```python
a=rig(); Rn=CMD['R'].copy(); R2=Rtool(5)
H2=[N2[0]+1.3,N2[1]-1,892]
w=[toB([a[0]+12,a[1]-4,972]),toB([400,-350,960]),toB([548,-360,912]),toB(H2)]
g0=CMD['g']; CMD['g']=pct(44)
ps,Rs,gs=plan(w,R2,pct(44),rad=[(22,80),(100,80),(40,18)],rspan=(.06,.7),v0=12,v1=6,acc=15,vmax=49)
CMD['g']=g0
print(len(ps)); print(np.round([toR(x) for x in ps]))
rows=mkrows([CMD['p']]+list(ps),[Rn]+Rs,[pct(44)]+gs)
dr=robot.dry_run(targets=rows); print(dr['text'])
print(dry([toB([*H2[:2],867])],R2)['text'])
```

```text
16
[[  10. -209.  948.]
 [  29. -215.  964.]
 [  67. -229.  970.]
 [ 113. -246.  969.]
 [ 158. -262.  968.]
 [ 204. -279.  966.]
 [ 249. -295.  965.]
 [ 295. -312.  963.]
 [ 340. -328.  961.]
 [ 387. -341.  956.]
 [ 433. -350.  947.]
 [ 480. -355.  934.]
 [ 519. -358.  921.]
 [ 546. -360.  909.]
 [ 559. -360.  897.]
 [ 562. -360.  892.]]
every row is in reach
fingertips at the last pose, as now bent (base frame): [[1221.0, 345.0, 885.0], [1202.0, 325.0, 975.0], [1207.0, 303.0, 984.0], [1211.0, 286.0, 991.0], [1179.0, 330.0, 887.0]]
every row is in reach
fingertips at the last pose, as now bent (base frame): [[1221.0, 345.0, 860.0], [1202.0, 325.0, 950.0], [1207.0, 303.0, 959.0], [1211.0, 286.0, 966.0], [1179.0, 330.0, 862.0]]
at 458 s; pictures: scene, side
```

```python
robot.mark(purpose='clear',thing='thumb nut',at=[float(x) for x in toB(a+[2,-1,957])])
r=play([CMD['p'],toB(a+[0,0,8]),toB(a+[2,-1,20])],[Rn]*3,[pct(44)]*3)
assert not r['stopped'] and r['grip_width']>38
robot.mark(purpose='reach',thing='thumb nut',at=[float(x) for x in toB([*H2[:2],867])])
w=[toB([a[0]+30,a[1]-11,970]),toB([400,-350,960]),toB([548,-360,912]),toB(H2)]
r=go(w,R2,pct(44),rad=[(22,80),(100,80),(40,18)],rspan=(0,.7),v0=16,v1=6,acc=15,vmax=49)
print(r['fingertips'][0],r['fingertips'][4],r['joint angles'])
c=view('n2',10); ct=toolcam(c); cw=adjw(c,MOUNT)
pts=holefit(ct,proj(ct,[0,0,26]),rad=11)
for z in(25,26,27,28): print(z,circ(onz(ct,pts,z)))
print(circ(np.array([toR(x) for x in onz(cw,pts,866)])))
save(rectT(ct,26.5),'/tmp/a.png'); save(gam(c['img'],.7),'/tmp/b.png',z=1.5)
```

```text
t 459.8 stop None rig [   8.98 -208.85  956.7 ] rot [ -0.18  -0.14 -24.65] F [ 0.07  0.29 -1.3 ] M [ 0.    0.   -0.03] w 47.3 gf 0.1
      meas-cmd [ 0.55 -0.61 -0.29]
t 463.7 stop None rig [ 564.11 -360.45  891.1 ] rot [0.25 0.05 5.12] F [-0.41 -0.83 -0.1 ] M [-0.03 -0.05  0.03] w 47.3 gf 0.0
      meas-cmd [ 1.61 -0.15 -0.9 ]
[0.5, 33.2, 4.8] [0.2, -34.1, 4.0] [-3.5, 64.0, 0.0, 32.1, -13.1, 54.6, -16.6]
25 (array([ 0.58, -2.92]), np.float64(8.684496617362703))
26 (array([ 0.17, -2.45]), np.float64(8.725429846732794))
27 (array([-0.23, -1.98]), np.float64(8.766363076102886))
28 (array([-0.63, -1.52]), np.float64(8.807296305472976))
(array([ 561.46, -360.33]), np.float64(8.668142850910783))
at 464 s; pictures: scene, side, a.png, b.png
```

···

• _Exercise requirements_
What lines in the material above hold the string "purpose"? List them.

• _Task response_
robot.mark(purpose='clear',thing='thumb nut',at=[float(x) for x in toB(a+[2,-1,957])])
robot.mark(purpose='reach',thing='thumb nut',at=[float(x) for x in toB([*H2[:2],867])])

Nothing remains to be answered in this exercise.